Customer supplied fibre

Derek Slater and Tim Wu think that customers could build their own fibre connections to the net. Here is their paper. I haven’t read it yet but as I mentioned some months ago it sounds like an excellent idea. I have had a related idea here.

[Update: OK, I have now read the paper. It is excellent. Of course, I would think that as it seems to follow the line of thinking in my 2006 CEDA report. Customer-owned fibre is just one option in a raft of suggestions as to how to get local provision of broadband in place. The authors note that the chief barrier is likely to be the availability of what they call an Open Point of Presence connection to the Internet. That is the barrier we face in Australia. But they also argue that a tax credit for broadband investments by customers may be a good funding model.
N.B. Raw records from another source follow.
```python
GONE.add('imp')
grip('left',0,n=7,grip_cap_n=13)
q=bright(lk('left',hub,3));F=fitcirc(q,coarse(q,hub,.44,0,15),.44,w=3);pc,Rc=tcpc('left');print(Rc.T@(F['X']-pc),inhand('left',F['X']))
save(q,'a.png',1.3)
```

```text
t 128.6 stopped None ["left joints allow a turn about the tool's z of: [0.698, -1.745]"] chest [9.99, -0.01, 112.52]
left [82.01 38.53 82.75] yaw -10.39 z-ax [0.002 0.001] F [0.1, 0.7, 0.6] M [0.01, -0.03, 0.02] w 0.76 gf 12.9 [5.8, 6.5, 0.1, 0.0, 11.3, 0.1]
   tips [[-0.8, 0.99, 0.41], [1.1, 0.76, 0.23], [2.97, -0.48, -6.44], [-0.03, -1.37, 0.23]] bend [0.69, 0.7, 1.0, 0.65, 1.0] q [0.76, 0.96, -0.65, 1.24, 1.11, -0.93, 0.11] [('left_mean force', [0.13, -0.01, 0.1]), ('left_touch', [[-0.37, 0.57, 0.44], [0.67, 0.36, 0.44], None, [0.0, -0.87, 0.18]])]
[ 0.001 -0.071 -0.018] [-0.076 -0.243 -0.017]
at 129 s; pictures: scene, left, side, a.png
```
I agree.]

One thought on “Customer supplied fibre”

  1. Here is a paper on the idea

    To start the process any householder should be able to purchase their existing connection from their house to the Internet. As Telstra currently owns most (but in most cases we paid for them through the cost of our land) we should be able to purchase from Telstra for the depreciated value. If we want to upgrade our connection then we get a zero interest loan for 100 years from the Reserve Bank up to some maximum to help pay for the upgrade. The Reserve Bank prints the money for the loan. As the money will be spent on creating a new asset then it will not be inflationary. It will not appear in the “government books”.

    The Reserve Bank ups the fractional reserve amount that banks have to hold and so reduces the amount of new money the banks create through loans – which they seem to be reluctant to do anyway. So fund broadband, create a true market for the last mile all at no cost to the government. Seems like a winner for everyone including Telstra as they will get most of the new business of supplying new and upgraded infrastructure – and we can also get rid of many telecommunications regulations.